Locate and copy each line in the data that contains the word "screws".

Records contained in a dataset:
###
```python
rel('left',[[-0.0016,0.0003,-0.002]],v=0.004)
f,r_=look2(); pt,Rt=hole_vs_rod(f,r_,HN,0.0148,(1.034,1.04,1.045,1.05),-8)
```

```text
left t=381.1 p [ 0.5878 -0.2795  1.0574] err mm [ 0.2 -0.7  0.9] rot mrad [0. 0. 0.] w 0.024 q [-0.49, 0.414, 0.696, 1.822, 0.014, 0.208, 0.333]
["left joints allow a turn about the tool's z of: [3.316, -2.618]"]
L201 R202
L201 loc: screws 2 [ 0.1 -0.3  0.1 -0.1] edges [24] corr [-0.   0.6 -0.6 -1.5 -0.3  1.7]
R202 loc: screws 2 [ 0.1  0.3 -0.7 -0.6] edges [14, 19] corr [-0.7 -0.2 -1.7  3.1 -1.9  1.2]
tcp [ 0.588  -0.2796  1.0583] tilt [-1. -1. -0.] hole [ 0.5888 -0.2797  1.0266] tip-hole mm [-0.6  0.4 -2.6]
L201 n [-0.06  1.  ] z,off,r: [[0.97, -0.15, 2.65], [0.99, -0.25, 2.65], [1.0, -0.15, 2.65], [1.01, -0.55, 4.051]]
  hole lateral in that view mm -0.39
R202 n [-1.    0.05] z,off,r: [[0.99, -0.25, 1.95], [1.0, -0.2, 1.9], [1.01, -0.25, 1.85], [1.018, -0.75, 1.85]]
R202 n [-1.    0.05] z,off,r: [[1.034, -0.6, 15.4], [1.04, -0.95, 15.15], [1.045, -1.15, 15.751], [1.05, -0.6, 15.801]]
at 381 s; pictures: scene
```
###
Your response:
L201 loc: screws 2 [ 0.1 -0.3  0.1 -0.1] edges [24] corr [-0.   0.6 -0.6 -1.5 -0.3  1.7]
R202 loc: screws 2 [ 0.1  0.3 -0.7 -0.6] edges [14, 19] corr [-0.7 -0.2 -1.7  3.1 -1.9  1.2]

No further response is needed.